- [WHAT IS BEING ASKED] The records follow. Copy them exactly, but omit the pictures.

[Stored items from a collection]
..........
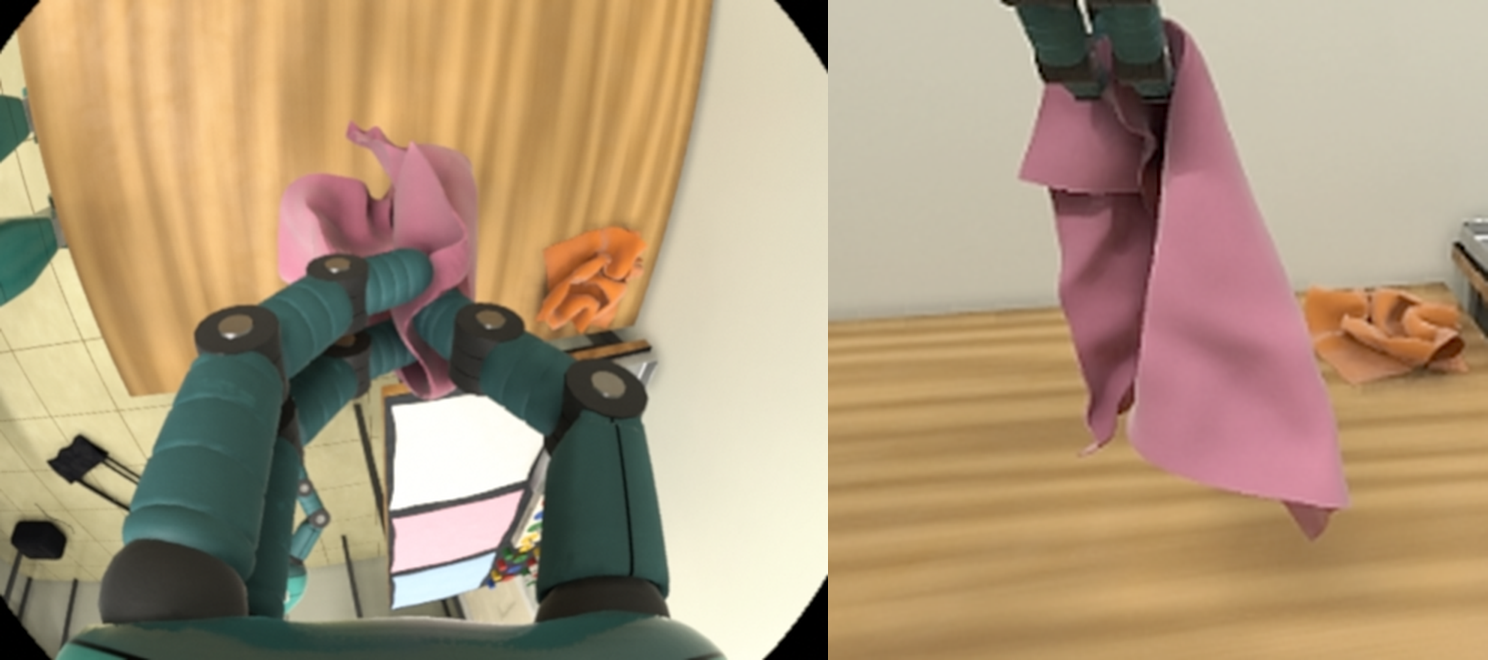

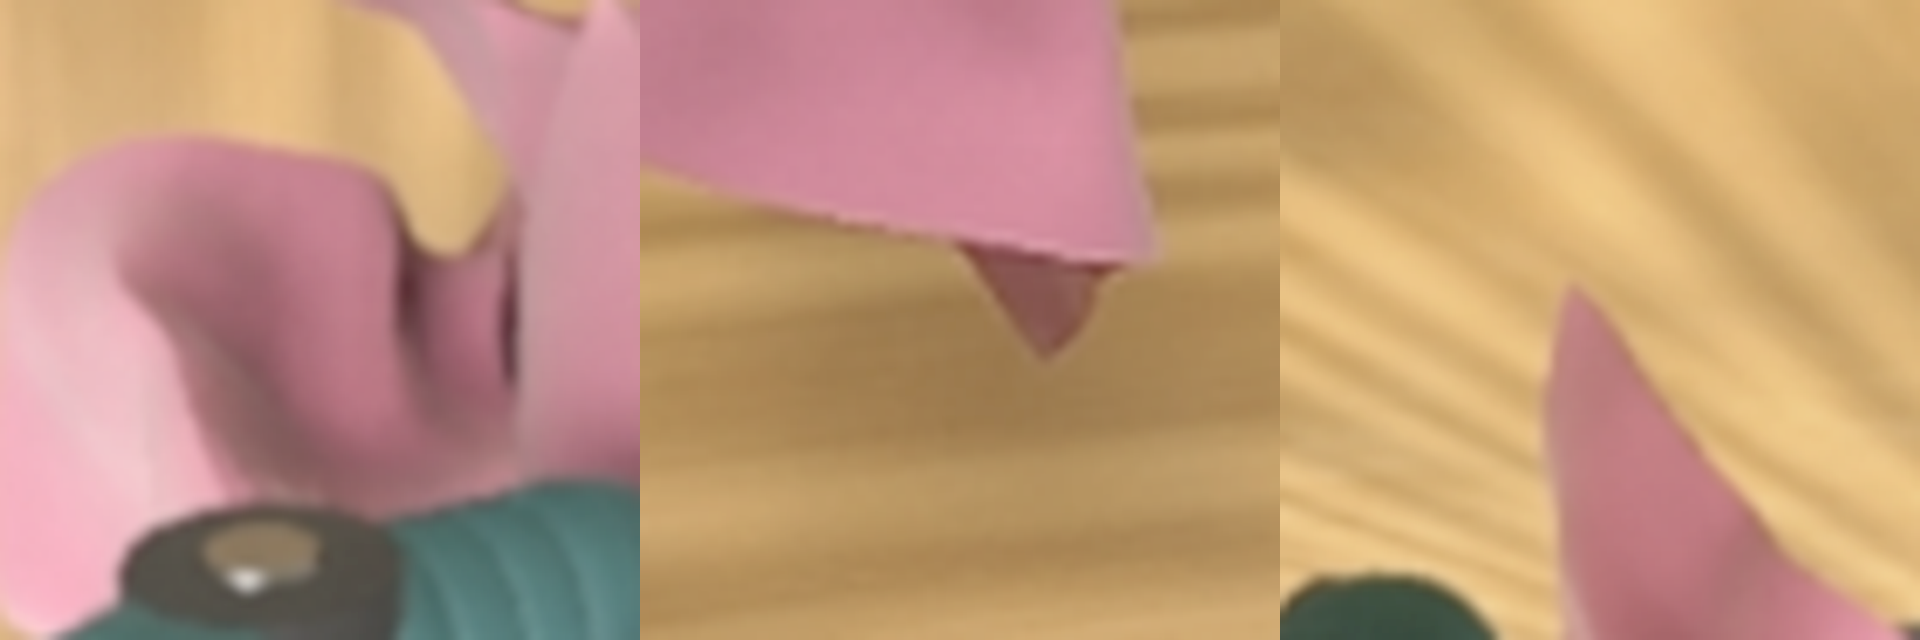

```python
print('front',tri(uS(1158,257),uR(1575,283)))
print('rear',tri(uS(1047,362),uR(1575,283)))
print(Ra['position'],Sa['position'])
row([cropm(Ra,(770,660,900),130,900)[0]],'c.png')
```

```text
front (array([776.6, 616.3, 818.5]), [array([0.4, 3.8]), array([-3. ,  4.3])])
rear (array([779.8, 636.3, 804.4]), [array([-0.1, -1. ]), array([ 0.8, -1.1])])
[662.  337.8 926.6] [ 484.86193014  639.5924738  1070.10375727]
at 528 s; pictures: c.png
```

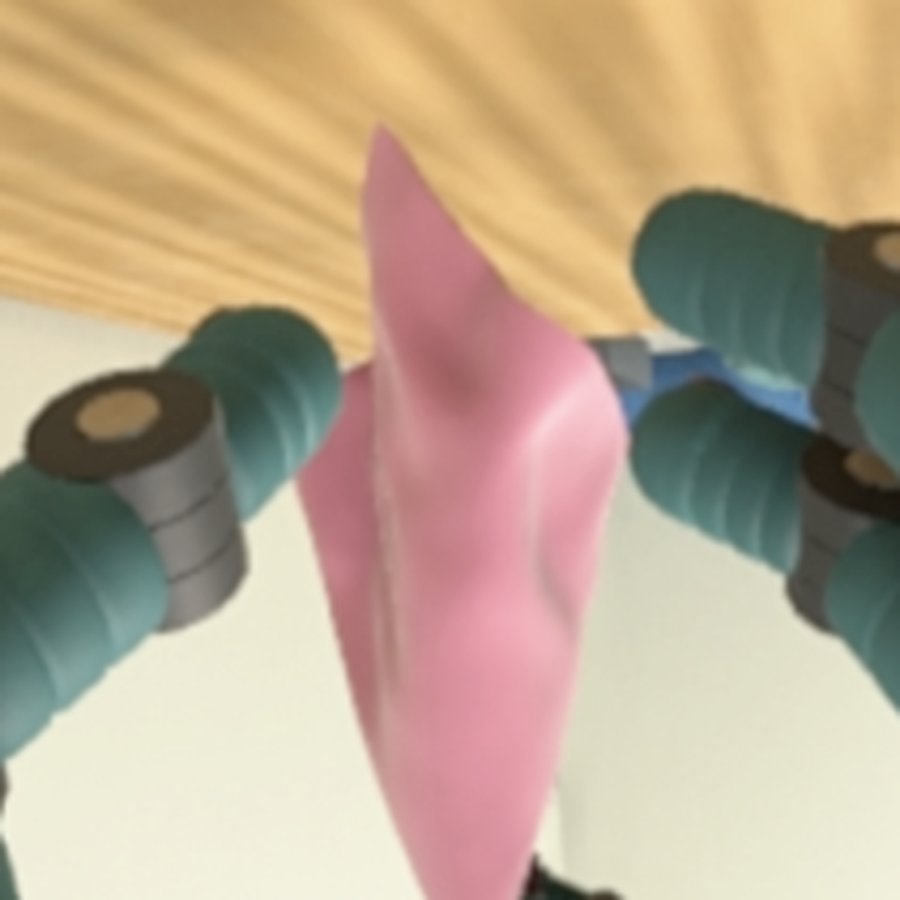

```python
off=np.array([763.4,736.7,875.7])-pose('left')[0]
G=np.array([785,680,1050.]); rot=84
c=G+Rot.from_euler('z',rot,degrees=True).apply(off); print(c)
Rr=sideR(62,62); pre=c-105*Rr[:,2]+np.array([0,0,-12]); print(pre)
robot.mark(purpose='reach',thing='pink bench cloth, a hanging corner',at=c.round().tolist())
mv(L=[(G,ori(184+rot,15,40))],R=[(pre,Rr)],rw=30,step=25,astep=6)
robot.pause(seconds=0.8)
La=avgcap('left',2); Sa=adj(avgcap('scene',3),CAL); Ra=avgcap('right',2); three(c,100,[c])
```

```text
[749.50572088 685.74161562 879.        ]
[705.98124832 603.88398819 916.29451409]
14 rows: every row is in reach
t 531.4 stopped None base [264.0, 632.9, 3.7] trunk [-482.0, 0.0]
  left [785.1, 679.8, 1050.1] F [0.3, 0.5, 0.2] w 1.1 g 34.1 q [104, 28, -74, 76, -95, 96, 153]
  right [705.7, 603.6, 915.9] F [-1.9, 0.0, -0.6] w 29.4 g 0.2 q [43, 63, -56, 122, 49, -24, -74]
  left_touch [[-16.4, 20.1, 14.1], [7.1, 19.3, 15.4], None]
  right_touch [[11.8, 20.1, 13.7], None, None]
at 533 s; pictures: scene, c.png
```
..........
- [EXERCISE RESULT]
```python
print('front',tri(uS(1158,257),uR(1575,283)))
print('rear',tri(uS(1047,362),uR(1575,283)))
print(Ra['position'],Sa['position'])
row([cropm(Ra,(770,660,900),130,900)[0]],'c.png')
```

```text
front (array([776.6, 616.3, 818.5]), [array([0.4, 3.8]), array([-3. ,  4.3])])
rear (array([779.8, 636.3, 804.4]), [array([-0.1, -1. ]), array([ 0.8, -1.1])])
[662.  337.8 926.6] [ 484.86193014  639.5924738  1070.10375727]
at 528 s; pictures: c.png
```


```python
off=np.array([763.4,736.7,875.7])-pose('left')[0]
G=np.array([785,680,1050.]); rot=84
c=G+Rot.from_euler('z',rot,degrees=True).apply(off); print(c)
Rr=sideR(62,62); pre=c-105*Rr[:,2]+np.array([0,0,-12]); print(pre)
robot.mark(purpose='reach',thing='pink bench cloth, a hanging corner',at=c.round().tolist())
mv(L=[(G,ori(184+rot,15,40))],R=[(pre,Rr)],rw=30,step=25,astep=6)
robot.pause(seconds=0.8)
La=avgcap('left',2); Sa=adj(avgcap('scene',3),CAL); Ra=avgcap('right',2); three(c,100,[c])
```

```text
[749.50572088 685.74161562 879.        ]
[705.98124832 603.88398819 916.29451409]
14 rows: every row is in reach
t 531.4 stopped None base [264.0, 632.9, 3.7] trunk [-482.0, 0.0]
  left [785.1, 679.8, 1050.1] F [0.3, 0.5, 0.2] w 1.1 g 34.1 q [104, 28, -74, 76, -95, 96, 153]
  right [705.7, 603.6, 915.9] F [-1.9, 0.0, -0.6] w 29.4 g 0.2 q [43, 63, -56, 122, 49, -24, -74]
  left_touch [[-16.4, 20.1, 14.1], [7.1, 19.3, 15.4], None]
  right_touch [[11.8, 20.1, 13.7], None, None]
at 533 s; pictures: scene, c.png
```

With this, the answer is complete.